José and I met about 10 years ago when I was about to run a tabletop role-playing game. It had nothing to do with tech. Nothing to do with drones. When I found out he has a technical background from when he was in the military, it accelerated my determination to poach him. José can trace fiber optic cables while getting shot at, and he’s the only member of the air force I know who’s been shot.
We have quite a few veterans working with us, and all of them agree it’s therapeutic to be working on this particular technology because it’s designed to stop bullets.
Rowley: Let’s get into the tech. What are the drones’ main function?
LaSalla: Our piloting system allows you to fly the drone with your mind in augmented reality. So you think ‘bank left,’ and the drone banks left. And you see all of this from the drone’s perspective in holographic 3D, in an AR vizor.
I came up with the original idea when a friend of mine sent me a link to an AR visor, and said “come up with an excuse to use these.”
The drones that we’re developing will allow law enforcement to do things like detect guns and bombs through walls.
Rowley: How do the drone stop bullets?
LaSalla: The drones are armored. The armor that we have sourced was developed by a researcher at the University of North Carolina. It’s a super material that pulverizes bullets on impact—a kind of a metallic foam.
Rowley: In addition to law enforcement, who are your customers?
LaSalla: We’ve also been solicited to do aerial security for the new Warriors stadium that’s being built in San Francisco.
Our drones can also do things like detect heartbeats and breathing through brick walls. So we can find people who are trapped in places. Our alpha stage technology was also solicited by recovery efforts for Hurricane Harvey and Irma.

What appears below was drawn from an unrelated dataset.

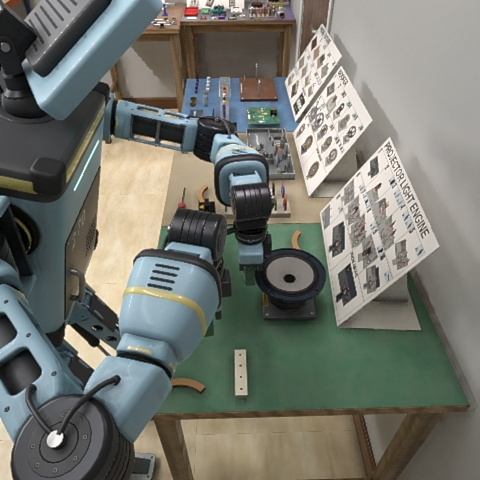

Rowley: Tell me more about the AR aspect. How does it enhance your product?
LaSalla: What if a police officer knew in advance that there were no firearms present somewhere? What if he knew exactly what he was getting into before he got out of his car? He’d know there’d be no possibility for things to escalate into a life-threatening situation, so that would influence his decision-making paradigm.
That’s where the AR component factors in. You have to have an interface to demonstrate situational awareness. That’s what the AR is for from a law enforcement perspective.

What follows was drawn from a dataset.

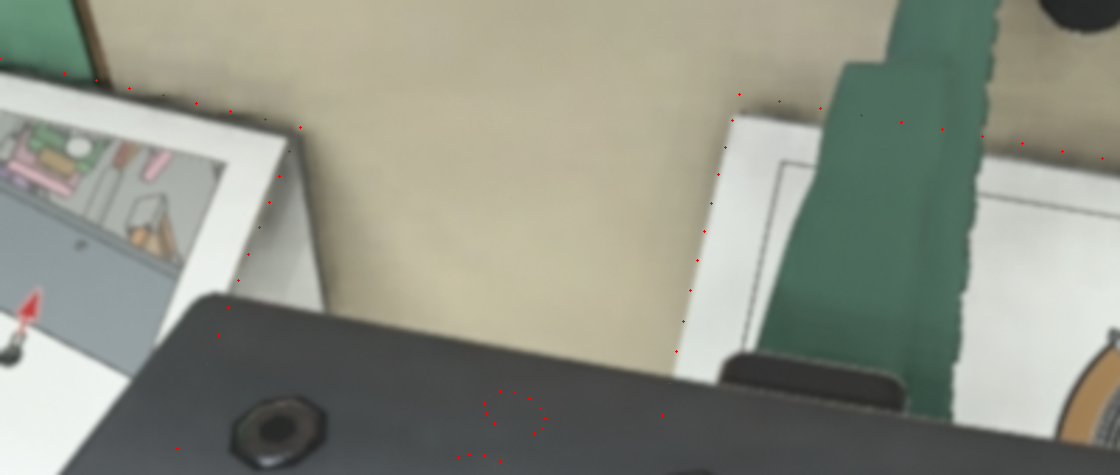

Yes, [the drones] can be piloted manually. But the autonomous capability provides functionality that human reflexes can’t.
We’re still testing, and we have uniformed police officers who are helping us gather data. If you have to shoot at something, you don’t just get to determine that it works. It’s expeditious to involve the cops. Just have the cops do it for you.
Rowley: What else do you do to be a ‘proactively progressive’ company?
LaSalla: We have this thing that we call transition support for people who are trans.
One day I woke up and realized that an employer is an extremely powerful position to be in and drive what needs to happen in society.
Transition support is in our company handbook between smoking, cessation and tuition reimbursement. The point is that situations are only awkward if we make them awkward. If we treat something as normal, it’s normal.
In the case of people who are trans, if someone joins our team and they have a medical situation, and a change needs to be made across the organizational consciousness to bring all the teammates up to speed, as the employer what we can do is help facilitate everyone adjusting to that change. We can do this through something like a lunch and learn.
For people who need to make name changes, we’ll maintain their legacy information and their anticipated information. These are tiny changes. It costs the organization essentially nothing to do this. For people that we hire to know that something like transition support exists is powerful.
This is one of the policies we hope other organizations see and imitate, and it’s already happening. Other much larger companies than us have sought us out to find out how we approach this.
Astral AR will be exhibiting at CES in Las Vegas, NV, Jan. 9-12.